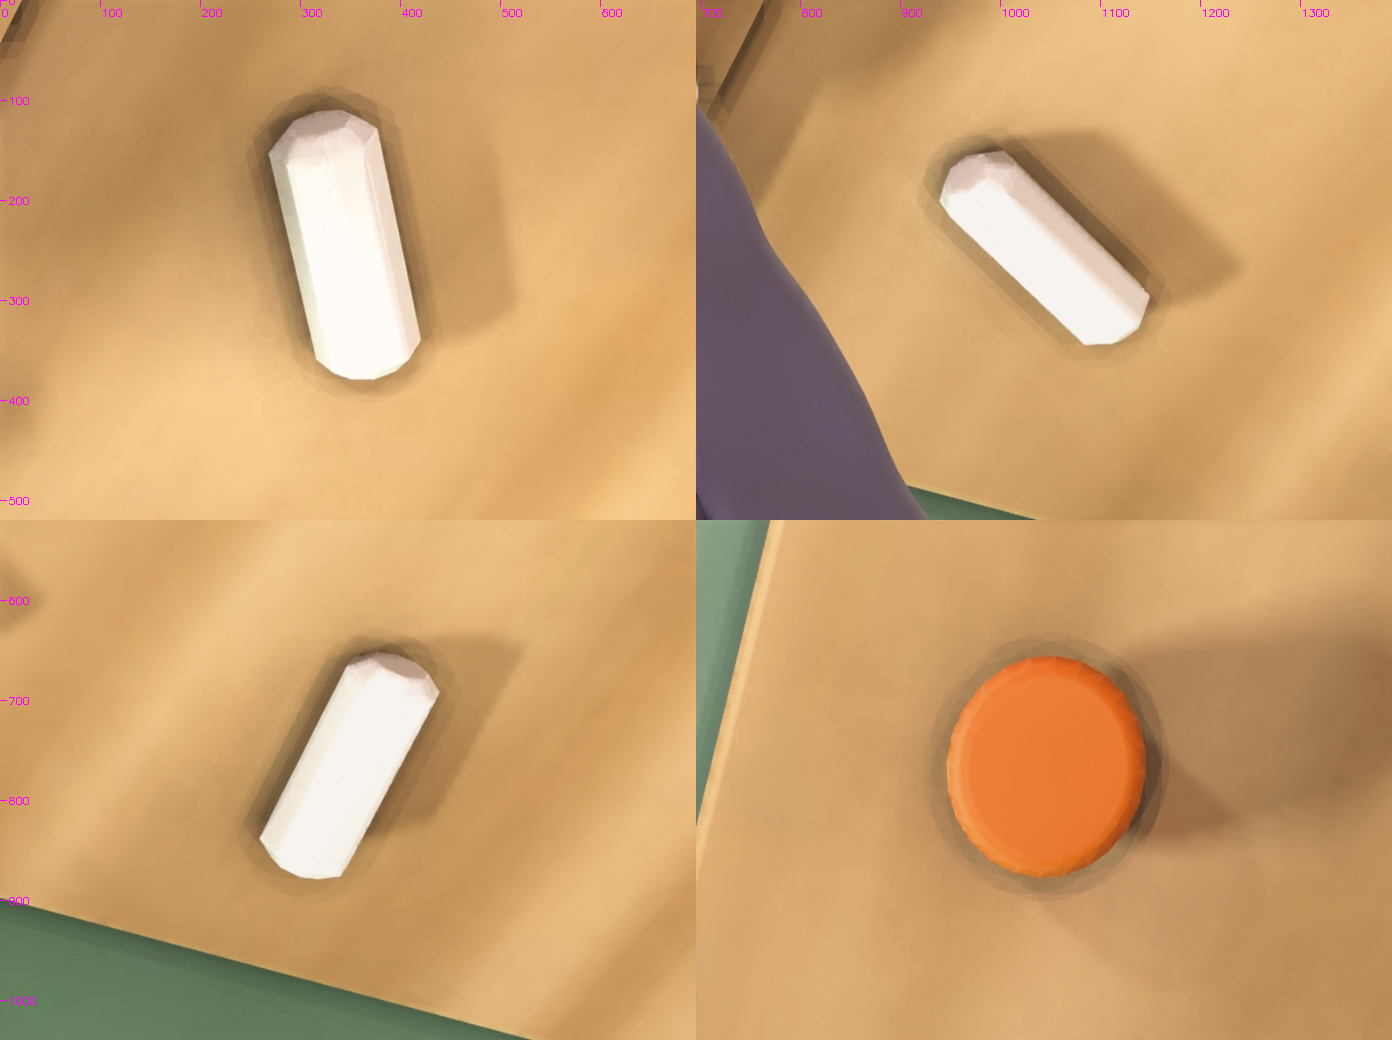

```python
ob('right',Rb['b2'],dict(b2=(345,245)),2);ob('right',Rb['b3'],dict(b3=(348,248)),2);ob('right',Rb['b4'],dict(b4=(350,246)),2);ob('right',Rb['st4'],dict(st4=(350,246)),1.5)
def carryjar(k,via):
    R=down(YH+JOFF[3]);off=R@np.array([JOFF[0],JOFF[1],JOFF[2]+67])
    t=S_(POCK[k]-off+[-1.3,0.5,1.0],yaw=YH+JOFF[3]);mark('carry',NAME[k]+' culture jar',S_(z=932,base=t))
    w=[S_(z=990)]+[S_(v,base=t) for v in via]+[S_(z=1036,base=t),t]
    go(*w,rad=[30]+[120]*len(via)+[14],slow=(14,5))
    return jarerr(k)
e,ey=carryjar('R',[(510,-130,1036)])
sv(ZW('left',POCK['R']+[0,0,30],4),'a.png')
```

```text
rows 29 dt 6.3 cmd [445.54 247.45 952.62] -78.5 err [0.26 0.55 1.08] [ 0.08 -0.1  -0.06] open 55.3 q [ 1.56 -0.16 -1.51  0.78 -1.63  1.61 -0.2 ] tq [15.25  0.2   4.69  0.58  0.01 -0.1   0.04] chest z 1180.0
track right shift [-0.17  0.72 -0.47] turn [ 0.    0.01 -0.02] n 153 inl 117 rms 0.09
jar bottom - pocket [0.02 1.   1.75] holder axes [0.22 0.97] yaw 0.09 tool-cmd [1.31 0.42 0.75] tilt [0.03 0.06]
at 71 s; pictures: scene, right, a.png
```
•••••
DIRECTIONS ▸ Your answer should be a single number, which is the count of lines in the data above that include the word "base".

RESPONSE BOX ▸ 2